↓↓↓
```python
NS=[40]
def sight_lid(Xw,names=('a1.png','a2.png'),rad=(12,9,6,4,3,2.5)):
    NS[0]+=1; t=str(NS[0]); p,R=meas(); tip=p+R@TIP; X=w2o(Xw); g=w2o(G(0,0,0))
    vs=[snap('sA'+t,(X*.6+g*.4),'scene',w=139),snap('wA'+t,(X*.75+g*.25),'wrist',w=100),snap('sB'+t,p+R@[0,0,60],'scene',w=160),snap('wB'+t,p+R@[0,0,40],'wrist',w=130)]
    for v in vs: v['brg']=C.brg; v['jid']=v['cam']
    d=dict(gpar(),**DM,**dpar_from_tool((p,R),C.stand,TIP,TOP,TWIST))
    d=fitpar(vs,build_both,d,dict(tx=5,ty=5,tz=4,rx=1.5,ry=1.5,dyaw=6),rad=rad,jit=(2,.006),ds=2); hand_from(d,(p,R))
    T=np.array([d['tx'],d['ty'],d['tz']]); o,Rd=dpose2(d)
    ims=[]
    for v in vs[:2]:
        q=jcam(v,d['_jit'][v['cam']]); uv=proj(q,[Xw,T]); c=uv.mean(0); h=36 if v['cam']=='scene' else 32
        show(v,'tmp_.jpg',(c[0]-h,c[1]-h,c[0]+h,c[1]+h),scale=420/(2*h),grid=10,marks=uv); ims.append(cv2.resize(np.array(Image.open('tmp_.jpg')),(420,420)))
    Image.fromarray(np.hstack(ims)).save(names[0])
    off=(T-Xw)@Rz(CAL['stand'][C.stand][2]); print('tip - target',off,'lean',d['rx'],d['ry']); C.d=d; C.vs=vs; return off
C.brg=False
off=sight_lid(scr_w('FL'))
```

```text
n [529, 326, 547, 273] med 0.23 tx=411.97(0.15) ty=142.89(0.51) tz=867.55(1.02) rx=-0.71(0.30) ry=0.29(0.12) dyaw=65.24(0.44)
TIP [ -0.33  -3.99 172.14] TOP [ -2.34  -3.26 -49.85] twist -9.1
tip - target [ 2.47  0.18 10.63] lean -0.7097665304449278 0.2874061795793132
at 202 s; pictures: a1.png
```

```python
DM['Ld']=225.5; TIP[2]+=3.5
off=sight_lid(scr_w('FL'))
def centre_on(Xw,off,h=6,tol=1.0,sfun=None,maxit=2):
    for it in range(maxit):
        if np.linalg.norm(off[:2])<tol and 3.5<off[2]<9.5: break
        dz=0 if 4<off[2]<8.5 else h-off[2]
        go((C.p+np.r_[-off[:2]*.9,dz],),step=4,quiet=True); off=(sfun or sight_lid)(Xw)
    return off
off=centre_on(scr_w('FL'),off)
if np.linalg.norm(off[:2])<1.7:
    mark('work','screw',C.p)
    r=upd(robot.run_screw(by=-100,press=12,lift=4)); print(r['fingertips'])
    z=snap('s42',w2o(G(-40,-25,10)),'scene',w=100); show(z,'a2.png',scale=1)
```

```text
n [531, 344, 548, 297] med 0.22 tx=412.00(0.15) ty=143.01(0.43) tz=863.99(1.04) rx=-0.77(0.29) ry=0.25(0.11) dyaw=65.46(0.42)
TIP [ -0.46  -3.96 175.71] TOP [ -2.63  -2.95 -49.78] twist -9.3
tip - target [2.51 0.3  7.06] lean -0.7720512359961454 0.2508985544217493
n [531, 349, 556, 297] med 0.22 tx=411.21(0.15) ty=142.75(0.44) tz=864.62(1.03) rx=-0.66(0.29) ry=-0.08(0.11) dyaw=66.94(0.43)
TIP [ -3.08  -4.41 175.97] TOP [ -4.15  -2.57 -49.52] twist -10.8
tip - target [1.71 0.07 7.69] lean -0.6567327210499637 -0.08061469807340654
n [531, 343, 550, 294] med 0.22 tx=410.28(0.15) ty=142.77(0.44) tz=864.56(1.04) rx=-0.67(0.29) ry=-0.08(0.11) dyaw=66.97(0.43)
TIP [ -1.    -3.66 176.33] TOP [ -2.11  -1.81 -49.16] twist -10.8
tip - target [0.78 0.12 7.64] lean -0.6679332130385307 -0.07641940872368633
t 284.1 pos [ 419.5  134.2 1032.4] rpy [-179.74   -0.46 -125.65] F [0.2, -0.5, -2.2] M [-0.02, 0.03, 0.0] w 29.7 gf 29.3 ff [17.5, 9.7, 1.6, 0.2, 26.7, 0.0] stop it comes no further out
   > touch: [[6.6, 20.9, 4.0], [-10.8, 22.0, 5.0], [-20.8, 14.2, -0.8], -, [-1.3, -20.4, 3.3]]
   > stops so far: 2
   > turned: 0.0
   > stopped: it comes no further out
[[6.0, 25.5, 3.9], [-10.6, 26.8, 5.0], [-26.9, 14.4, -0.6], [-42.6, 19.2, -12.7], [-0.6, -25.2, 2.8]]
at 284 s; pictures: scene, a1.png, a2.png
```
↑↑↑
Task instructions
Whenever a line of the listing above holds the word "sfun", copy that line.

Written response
def centre_on(Xw,off,h=6,tol=1.0,sfun=None,maxit=2):
        go((C.p+np.r_[-off[:2]*.9,dz],),step=4,quiet=True); off=(sfun or sight_lid)(Xw)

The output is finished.